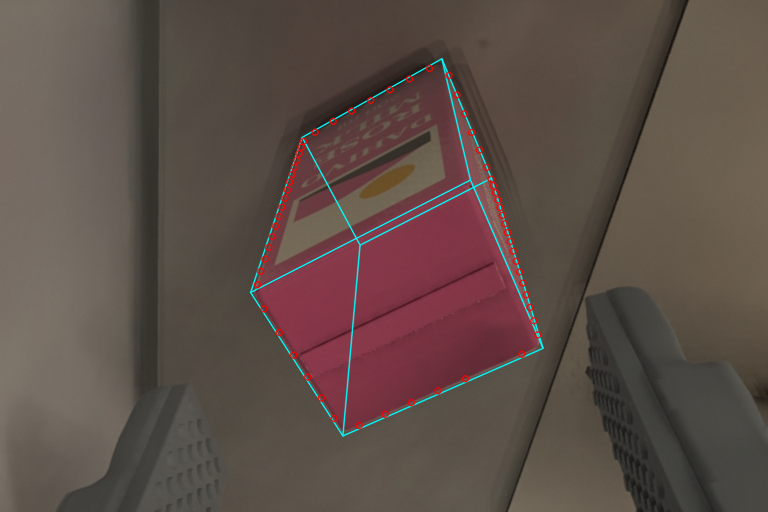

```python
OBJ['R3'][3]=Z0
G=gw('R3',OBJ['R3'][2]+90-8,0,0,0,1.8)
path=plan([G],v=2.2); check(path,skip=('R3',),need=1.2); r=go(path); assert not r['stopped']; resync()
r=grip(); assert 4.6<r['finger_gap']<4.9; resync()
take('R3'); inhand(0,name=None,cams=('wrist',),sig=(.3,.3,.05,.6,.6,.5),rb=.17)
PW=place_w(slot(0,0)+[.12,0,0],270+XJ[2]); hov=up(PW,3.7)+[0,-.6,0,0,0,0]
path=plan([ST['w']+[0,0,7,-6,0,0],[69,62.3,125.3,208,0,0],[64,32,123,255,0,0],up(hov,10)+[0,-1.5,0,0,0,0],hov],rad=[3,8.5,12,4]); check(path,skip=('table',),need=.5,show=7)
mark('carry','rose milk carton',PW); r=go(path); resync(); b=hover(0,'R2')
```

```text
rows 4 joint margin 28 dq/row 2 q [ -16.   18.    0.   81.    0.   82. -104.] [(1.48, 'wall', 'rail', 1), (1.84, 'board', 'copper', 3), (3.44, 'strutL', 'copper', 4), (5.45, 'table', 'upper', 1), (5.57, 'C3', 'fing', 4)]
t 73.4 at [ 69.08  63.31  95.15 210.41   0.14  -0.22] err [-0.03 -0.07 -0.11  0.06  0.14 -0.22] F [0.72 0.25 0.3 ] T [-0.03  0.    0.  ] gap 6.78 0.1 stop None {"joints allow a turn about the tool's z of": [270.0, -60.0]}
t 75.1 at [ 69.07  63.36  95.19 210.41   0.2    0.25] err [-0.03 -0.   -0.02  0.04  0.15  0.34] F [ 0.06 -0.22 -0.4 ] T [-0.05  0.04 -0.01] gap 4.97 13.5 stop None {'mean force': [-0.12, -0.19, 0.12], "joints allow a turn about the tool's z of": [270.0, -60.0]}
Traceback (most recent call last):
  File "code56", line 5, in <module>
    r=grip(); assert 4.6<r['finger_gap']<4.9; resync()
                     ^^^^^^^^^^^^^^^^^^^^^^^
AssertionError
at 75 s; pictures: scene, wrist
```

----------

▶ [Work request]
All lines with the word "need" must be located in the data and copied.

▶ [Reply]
path=plan([G],v=2.2); check(path,skip=('R3',),need=1.2); r=go(path); assert not r['stopped']; resync()
path=plan([ST['w']+[0,0,7,-6,0,0],[69,62.3,125.3,208,0,0],[64,32,123,255,0,0],up(hov,10)+[0,-1.5,0,0,0,0],hov],rad=[3,8.5,12,4]); check(path,skip=('table',),need=.5,show=7)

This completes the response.